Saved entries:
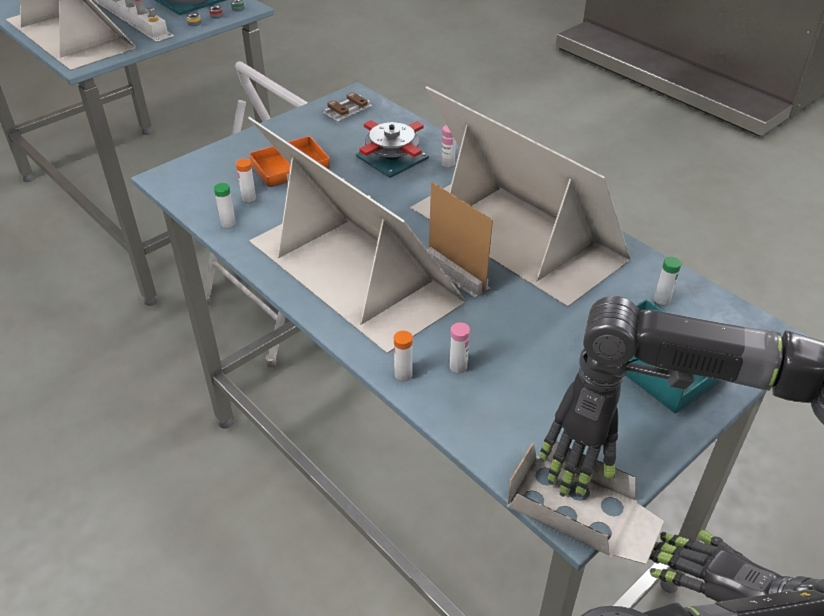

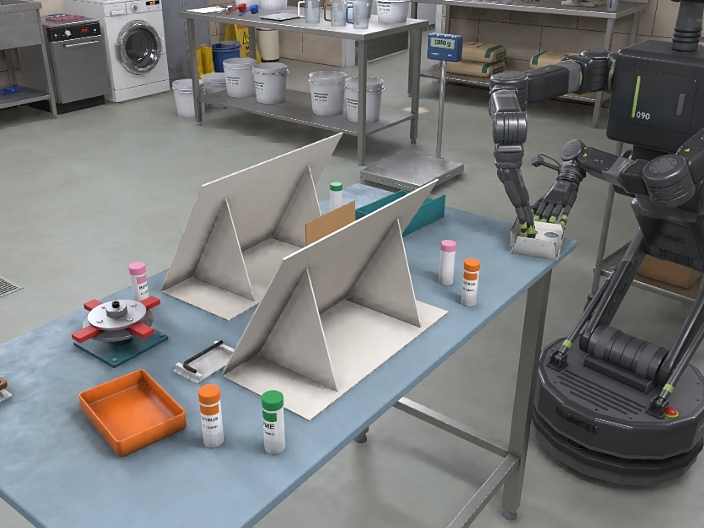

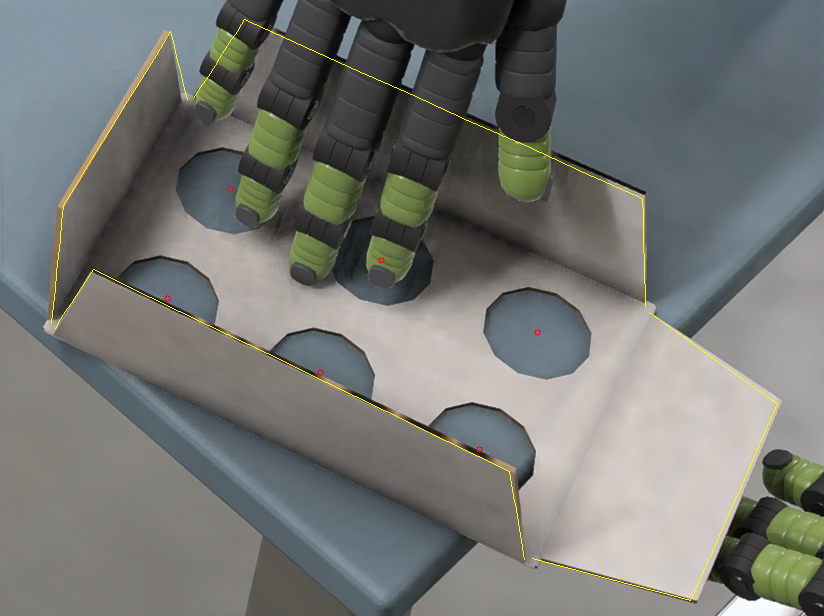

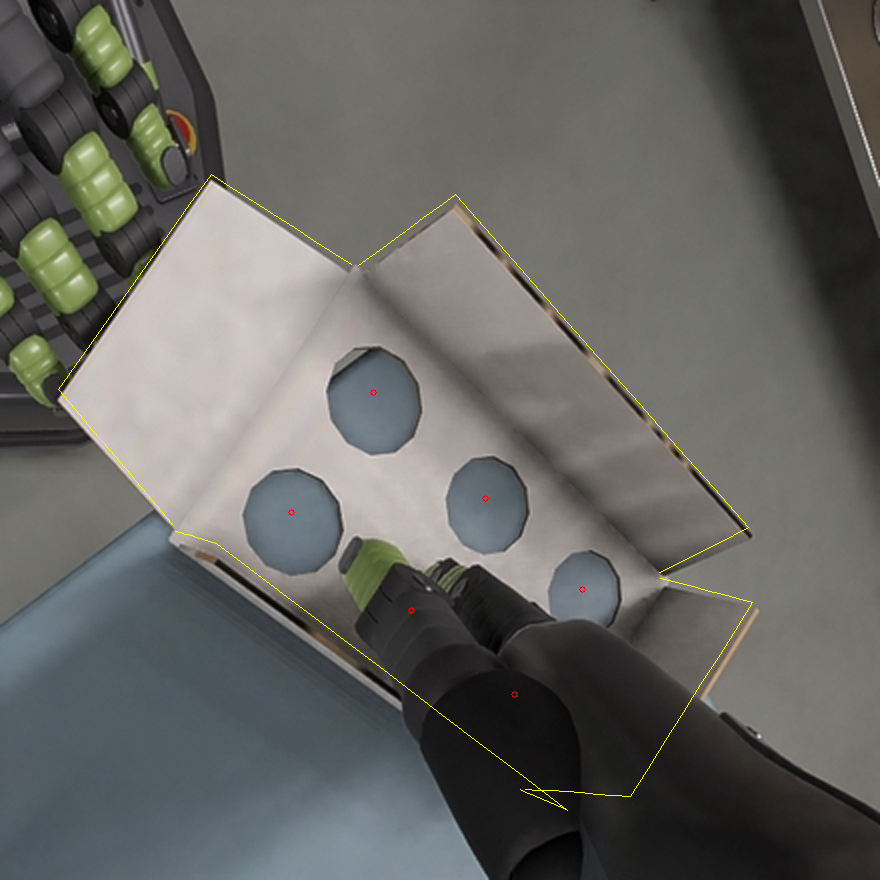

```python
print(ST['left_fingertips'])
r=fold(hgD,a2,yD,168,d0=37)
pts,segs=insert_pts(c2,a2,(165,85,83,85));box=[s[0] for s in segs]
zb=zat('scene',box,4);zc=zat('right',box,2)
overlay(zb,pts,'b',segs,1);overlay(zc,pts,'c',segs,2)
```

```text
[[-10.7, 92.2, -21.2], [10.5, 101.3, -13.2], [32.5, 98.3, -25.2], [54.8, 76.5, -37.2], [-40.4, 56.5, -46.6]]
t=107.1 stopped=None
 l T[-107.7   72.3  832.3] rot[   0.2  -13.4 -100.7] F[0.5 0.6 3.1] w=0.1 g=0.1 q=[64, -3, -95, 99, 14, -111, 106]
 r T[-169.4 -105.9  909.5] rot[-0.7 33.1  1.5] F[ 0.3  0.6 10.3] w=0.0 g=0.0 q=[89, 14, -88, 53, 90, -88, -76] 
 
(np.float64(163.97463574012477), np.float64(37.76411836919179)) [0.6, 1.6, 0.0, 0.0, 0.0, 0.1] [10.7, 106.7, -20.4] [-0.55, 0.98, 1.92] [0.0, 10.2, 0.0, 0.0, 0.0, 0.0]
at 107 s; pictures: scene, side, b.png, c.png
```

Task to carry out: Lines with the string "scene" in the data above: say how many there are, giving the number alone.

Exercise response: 2